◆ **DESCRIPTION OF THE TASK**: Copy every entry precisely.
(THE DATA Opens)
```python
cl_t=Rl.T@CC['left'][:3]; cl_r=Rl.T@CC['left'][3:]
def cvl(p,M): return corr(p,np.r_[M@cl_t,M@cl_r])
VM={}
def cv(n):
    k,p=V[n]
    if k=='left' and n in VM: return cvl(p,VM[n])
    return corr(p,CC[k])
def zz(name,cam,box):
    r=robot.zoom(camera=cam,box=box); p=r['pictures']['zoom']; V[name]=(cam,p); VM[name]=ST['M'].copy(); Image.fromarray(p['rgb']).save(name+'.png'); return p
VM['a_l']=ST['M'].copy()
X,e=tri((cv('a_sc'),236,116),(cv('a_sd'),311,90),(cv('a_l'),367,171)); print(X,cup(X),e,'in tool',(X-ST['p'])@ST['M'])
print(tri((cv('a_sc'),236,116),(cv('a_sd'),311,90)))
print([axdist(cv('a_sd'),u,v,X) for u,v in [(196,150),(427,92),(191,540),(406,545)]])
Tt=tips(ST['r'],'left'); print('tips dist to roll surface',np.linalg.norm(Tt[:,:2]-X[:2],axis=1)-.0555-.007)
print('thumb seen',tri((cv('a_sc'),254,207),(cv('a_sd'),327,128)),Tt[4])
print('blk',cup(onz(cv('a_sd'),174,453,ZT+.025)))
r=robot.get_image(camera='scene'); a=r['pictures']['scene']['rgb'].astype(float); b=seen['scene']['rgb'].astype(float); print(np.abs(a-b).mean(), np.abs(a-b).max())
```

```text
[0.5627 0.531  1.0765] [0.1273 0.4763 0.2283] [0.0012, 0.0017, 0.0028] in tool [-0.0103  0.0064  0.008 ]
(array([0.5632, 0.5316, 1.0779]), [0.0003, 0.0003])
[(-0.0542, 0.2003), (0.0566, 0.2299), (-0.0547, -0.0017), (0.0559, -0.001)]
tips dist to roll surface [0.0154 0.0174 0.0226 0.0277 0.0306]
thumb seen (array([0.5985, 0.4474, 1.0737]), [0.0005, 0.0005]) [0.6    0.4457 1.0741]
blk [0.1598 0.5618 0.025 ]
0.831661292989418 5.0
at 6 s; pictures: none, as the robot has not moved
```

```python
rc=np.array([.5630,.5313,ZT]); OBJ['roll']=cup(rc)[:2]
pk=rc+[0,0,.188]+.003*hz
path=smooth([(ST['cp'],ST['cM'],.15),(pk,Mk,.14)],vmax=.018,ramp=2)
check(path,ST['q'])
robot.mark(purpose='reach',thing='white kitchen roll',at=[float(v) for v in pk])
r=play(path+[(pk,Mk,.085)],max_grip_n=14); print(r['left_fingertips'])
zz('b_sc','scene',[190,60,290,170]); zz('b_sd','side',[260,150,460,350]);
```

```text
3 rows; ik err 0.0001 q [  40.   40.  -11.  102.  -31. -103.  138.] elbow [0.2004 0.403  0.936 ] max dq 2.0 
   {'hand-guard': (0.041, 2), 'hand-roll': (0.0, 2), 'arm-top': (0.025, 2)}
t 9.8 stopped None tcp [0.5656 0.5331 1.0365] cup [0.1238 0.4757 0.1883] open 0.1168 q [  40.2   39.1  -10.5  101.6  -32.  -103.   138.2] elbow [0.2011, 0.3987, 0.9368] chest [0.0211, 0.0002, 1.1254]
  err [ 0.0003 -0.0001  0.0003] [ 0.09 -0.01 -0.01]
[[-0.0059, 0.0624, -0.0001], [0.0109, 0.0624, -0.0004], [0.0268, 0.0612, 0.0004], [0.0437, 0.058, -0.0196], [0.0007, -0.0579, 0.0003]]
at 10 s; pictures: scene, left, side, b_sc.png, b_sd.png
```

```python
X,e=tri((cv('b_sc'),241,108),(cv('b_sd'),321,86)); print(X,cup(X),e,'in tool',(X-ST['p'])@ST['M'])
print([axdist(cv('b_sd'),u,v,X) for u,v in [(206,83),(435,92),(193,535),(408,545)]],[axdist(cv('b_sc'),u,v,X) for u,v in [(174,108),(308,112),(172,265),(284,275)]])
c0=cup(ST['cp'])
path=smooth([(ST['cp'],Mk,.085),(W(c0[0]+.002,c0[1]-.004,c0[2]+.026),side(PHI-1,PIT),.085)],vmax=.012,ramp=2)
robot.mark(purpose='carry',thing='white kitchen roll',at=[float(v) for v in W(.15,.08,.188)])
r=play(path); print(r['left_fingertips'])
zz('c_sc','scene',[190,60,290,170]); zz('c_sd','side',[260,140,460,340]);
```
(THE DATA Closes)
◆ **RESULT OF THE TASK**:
```python
cl_t=Rl.T@CC['left'][:3]; cl_r=Rl.T@CC['left'][3:]
def cvl(p,M): return corr(p,np.r_[M@cl_t,M@cl_r])
VM={}
def cv(n):
    k,p=V[n]
    if k=='left' and n in VM: return cvl(p,VM[n])
    return corr(p,CC[k])
def zz(name,cam,box):
    r=robot.zoom(camera=cam,box=box); p=r['pictures']['zoom']; V[name]=(cam,p); VM[name]=ST['M'].copy(); Image.fromarray(p['rgb']).save(name+'.png'); return p
VM['a_l']=ST['M'].copy()
X,e=tri((cv('a_sc'),236,116),(cv('a_sd'),311,90),(cv('a_l'),367,171)); print(X,cup(X),e,'in tool',(X-ST['p'])@ST['M'])
print(tri((cv('a_sc'),236,116),(cv('a_sd'),311,90)))
print([axdist(cv('a_sd'),u,v,X) for u,v in [(196,150),(427,92),(191,540),(406,545)]])
Tt=tips(ST['r'],'left'); print('tips dist to roll surface',np.linalg.norm(Tt[:,:2]-X[:2],axis=1)-.0555-.007)
print('thumb seen',tri((cv('a_sc'),254,207),(cv('a_sd'),327,128)),Tt[4])
print('blk',cup(onz(cv('a_sd'),174,453,ZT+.025)))
r=robot.get_image(camera='scene'); a=r['pictures']['scene']['rgb'].astype(float); b=seen['scene']['rgb'].astype(float); print(np.abs(a-b).mean(), np.abs(a-b).max())
```

```text
[0.5627 0.531  1.0765] [0.1273 0.4763 0.2283] [0.0012, 0.0017, 0.0028] in tool [-0.0103  0.0064  0.008 ]
(array([0.5632, 0.5316, 1.0779]), [0.0003, 0.0003])
[(-0.0542, 0.2003), (0.0566, 0.2299), (-0.0547, -0.0017), (0.0559, -0.001)]
tips dist to roll surface [0.0154 0.0174 0.0226 0.0277 0.0306]
thumb seen (array([0.5985, 0.4474, 1.0737]), [0.0005, 0.0005]) [0.6    0.4457 1.0741]
blk [0.1598 0.5618 0.025 ]
0.831661292989418 5.0
at 6 s; pictures: none, as the robot has not moved
```

```python
rc=np.array([.5630,.5313,ZT]); OBJ['roll']=cup(rc)[:2]
pk=rc+[0,0,.188]+.003*hz
path=smooth([(ST['cp'],ST['cM'],.15),(pk,Mk,.14)],vmax=.018,ramp=2)
check(path,ST['q'])
robot.mark(purpose='reach',thing='white kitchen roll',at=[float(v) for v in pk])
r=play(path+[(pk,Mk,.085)],max_grip_n=14); print(r['left_fingertips'])
zz('b_sc','scene',[190,60,290,170]); zz('b_sd','side',[260,150,460,350]);
```

```text
3 rows; ik err 0.0001 q [  40.   40.  -11.  102.  -31. -103.  138.] elbow [0.2004 0.403  0.936 ] max dq 2.0 
   {'hand-guard': (0.041, 2), 'hand-roll': (0.0, 2), 'arm-top': (0.025, 2)}
t 9.8 stopped None tcp [0.5656 0.5331 1.0365] cup [0.1238 0.4757 0.1883] open 0.1168 q [  40.2   39.1  -10.5  101.6  -32.  -103.   138.2] elbow [0.2011, 0.3987, 0.9368] chest [0.0211, 0.0002, 1.1254]
  err [ 0.0003 -0.0001  0.0003] [ 0.09 -0.01 -0.01]
[[-0.0059, 0.0624, -0.0001], [0.0109, 0.0624, -0.0004], [0.0268, 0.0612, 0.0004], [0.0437, 0.058, -0.0196], [0.0007, -0.0579, 0.0003]]
at 10 s; pictures: scene, left, side, b_sc.png, b_sd.png
```

```python
X,e=tri((cv('b_sc'),241,108),(cv('b_sd'),321,86)); print(X,cup(X),e,'in tool',(X-ST['p'])@ST['M'])
print([axdist(cv('b_sd'),u,v,X) for u,v in [(206,83),(435,92),(193,535),(408,545)]],[axdist(cv('b_sc'),u,v,X) for u,v in [(174,108),(308,112),(172,265),(284,275)]])
c0=cup(ST['cp'])
path=smooth([(ST['cp'],Mk,.085),(W(c0[0]+.002,c0[1]-.004,c0[2]+.026),side(PHI-1,PIT),.085)],vmax=.012,ramp=2)
robot.mark(purpose='carry',thing='white kitchen roll',at=[float(v) for v in W(.15,.08,.188)])
r=play(path); print(r['left_fingertips'])
zz('c_sc','scene',[190,60,290,170]); zz('c_sd','side',[260,140,460,340]);
```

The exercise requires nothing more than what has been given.